For example, in an attention mechanism, you might multiply feature values by attention weights to focus on important features and diminish the influence of less relevant ones.

Constructors

MultiplyLayer(int[][], IActivationFunction<T>?)

Initializes a new instance of the MultiplyLayer<T> class with the specified input shapes and a scalar activation function.

public MultiplyLayer(int[][] inputShapes, IActivationFunction<T>? activationFunction = null)

Parameters

inputShapes int[][]

An array of input shapes, all of which must be identical.

activationFunction IActivationFunction<T>

The activation function to apply after processing. Defaults to Identity if not specified.

Remarks

This constructor creates a MultiplyLayer that expects multiple input tensors with identical shapes.
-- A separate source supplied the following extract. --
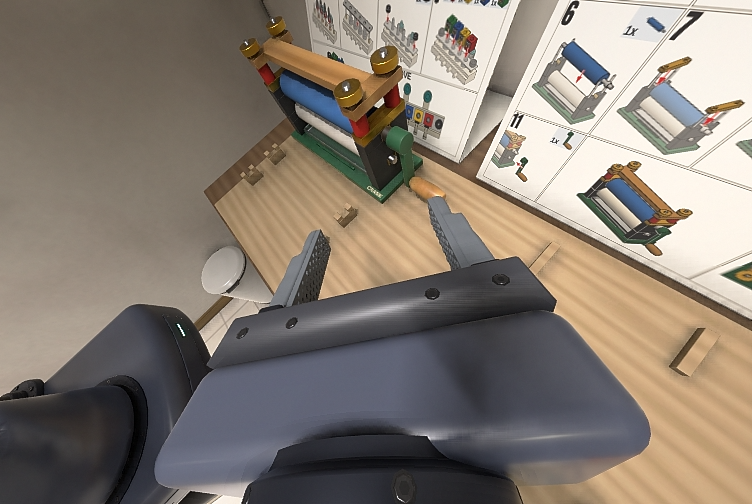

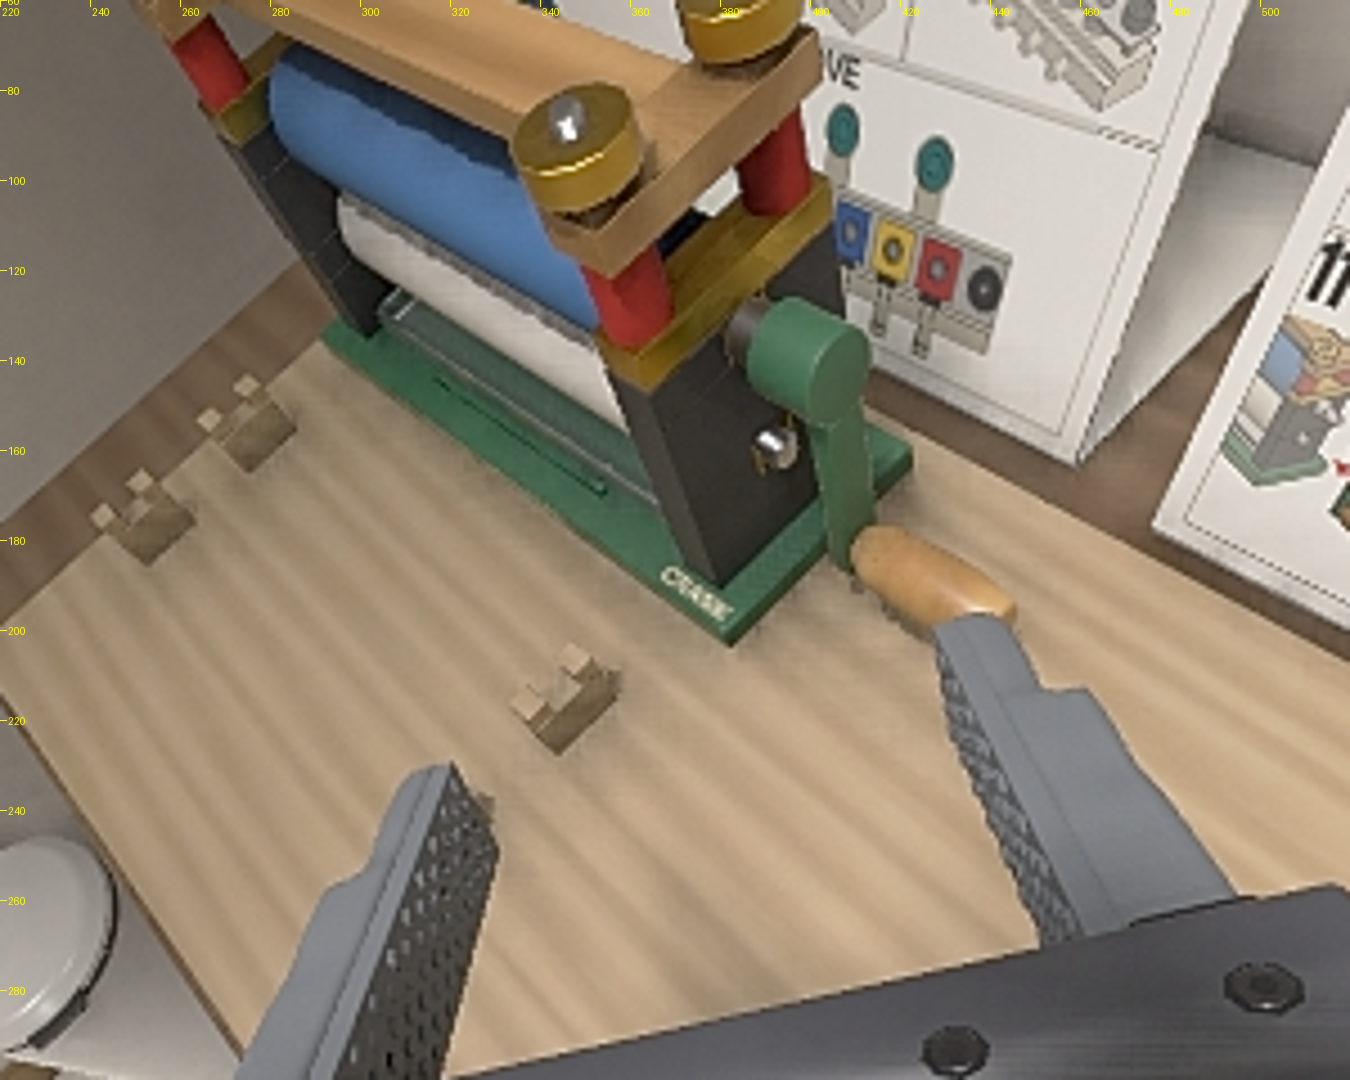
It validates that at least two input shapes are provided and that all shapes are identical, since element-wise multiplication requires matching dimensions.
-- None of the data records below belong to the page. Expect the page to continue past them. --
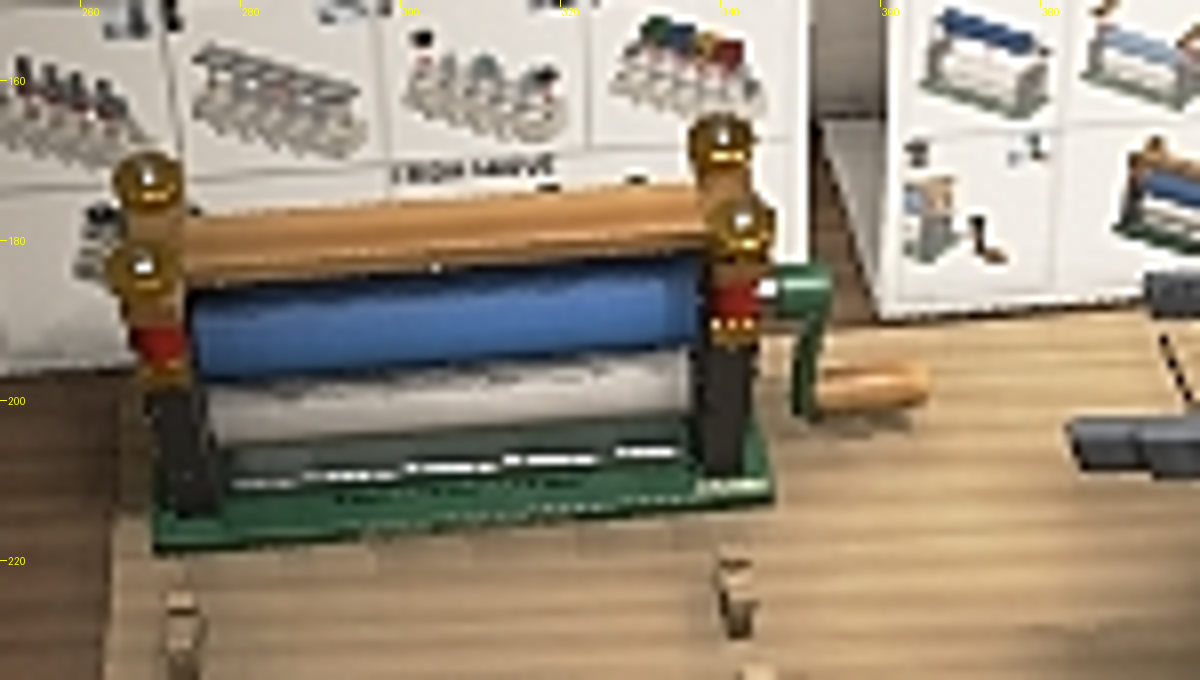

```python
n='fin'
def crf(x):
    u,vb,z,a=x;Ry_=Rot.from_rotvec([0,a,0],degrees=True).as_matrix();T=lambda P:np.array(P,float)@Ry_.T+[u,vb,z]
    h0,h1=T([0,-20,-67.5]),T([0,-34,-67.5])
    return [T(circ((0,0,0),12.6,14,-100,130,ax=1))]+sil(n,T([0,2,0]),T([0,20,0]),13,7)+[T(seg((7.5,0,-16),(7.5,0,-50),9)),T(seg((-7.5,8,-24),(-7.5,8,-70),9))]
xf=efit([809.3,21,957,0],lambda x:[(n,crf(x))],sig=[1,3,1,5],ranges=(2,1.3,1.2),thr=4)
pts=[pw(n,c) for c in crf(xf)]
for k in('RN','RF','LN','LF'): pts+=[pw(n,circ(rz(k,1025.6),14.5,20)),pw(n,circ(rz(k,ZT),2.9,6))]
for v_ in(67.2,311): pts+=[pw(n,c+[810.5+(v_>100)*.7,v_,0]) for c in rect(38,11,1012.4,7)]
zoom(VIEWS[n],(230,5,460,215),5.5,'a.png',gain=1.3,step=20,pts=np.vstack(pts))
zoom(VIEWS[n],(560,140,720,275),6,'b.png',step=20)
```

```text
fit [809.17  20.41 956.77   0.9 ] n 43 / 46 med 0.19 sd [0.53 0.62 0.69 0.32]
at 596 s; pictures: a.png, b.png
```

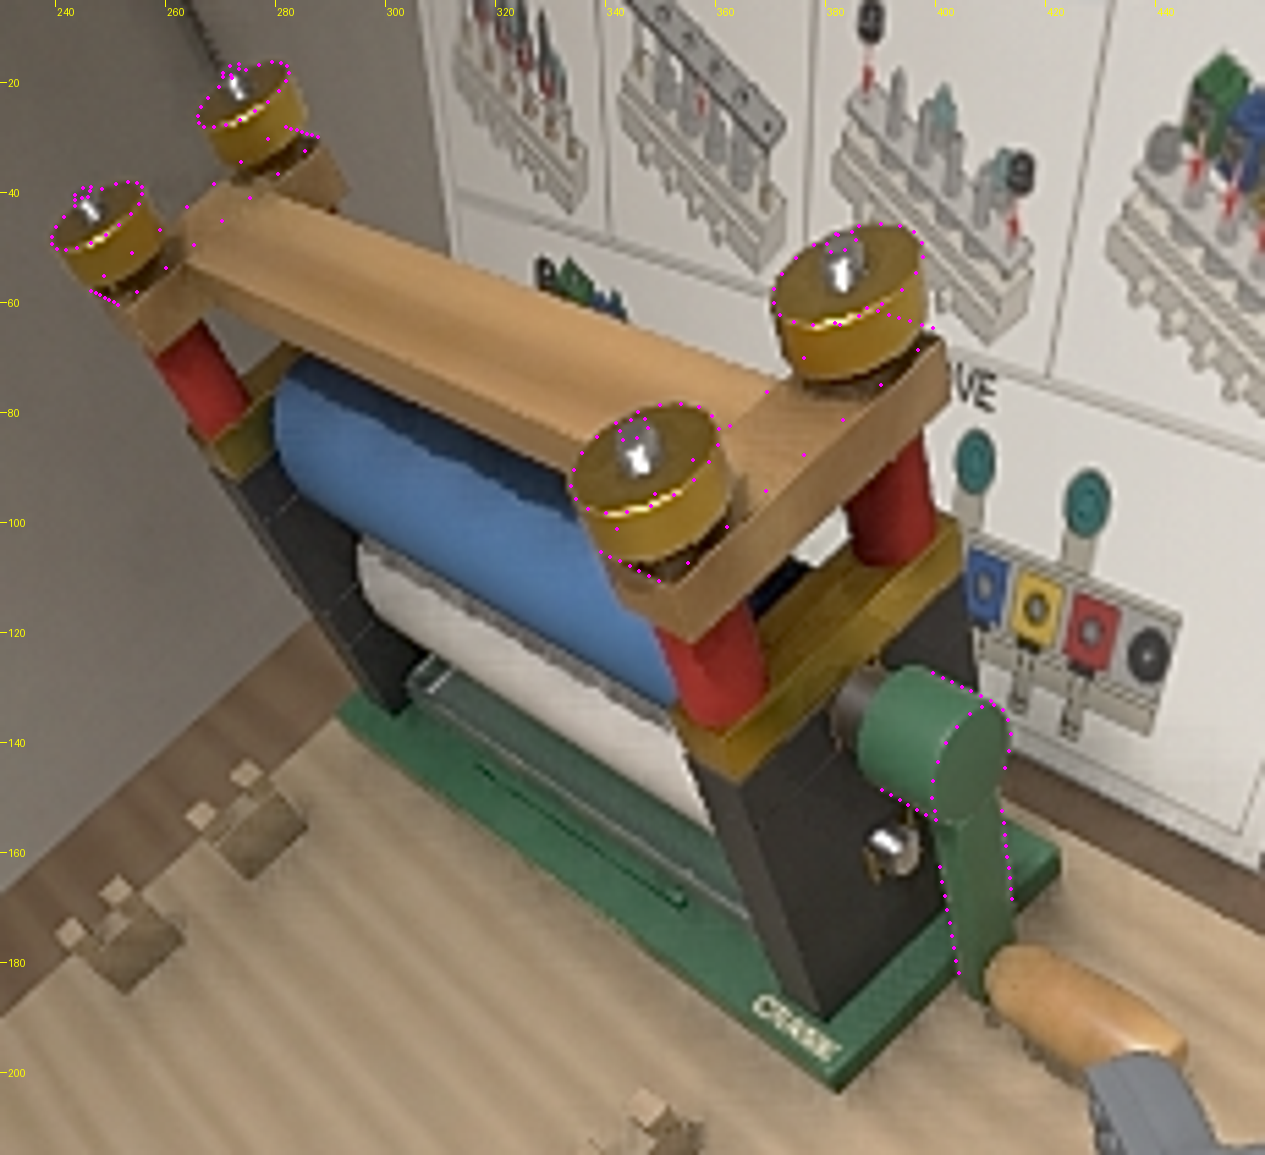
For Beginners: This constructor sets up the layer to handle multiple inputs of the same shape.

When creating a MultiplyLayer, you need to specify:

  • inputShapes: The shapes of all the inputs you'll provide (which must match)
  • activationFunction: The function that processes the final output (optional)

For example, if you want to multiply three tensors with shape [32, 10, 128]:

  • You would specify inputShapes as [[32, 10, 128], [32, 10, 128], [32, 10, 128]]
  • The layer would validate that all these shapes match
  • The output shape would also be [32, 10, 128]
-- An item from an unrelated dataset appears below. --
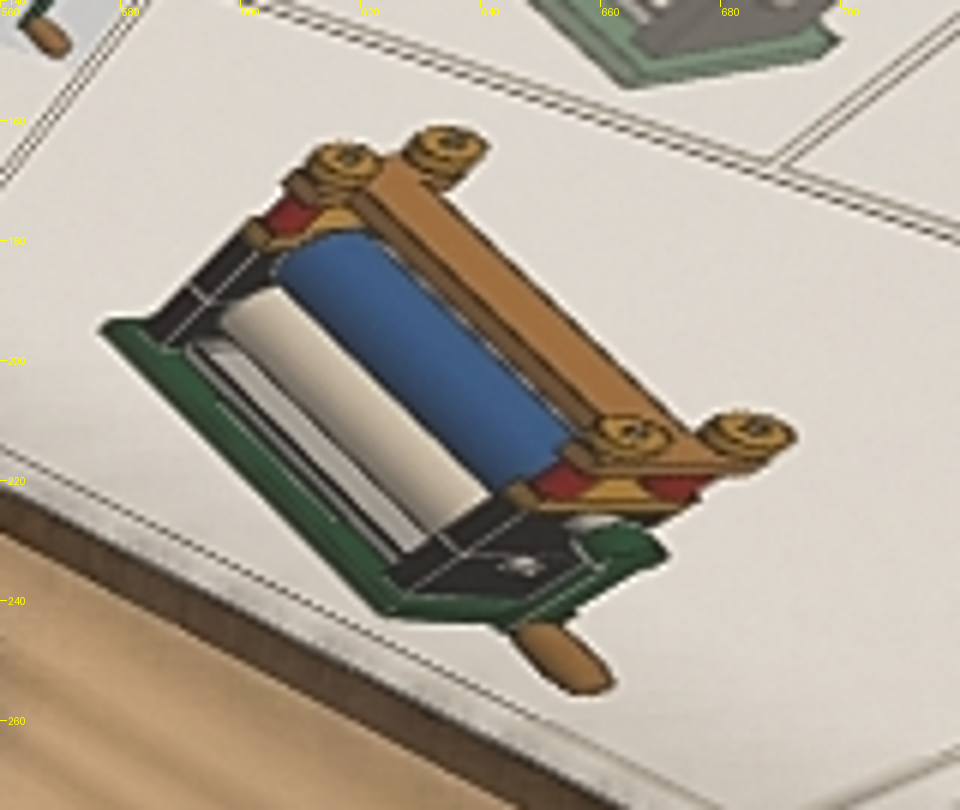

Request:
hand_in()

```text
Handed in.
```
The constructor throws an exception if you provide fewer than two input shapes or if the shapes don't all match exactly.

Exceptions

ArgumentException

Thrown when fewer than two input shapes are provided or when input shapes are not identical.

MultiplyLayer(int[][], IVectorActivationFunction<T>?)

Initializes a new instance of the MultiplyLayer<T> class with the specified input shapes and a vector activation function.

public MultiplyLayer(int[][] inputShapes, IVectorActivationFunction<T>? vectorActivationFunction = null)

Parameters

inputShapes int[][]

An array of input shapes, all of which must be identical.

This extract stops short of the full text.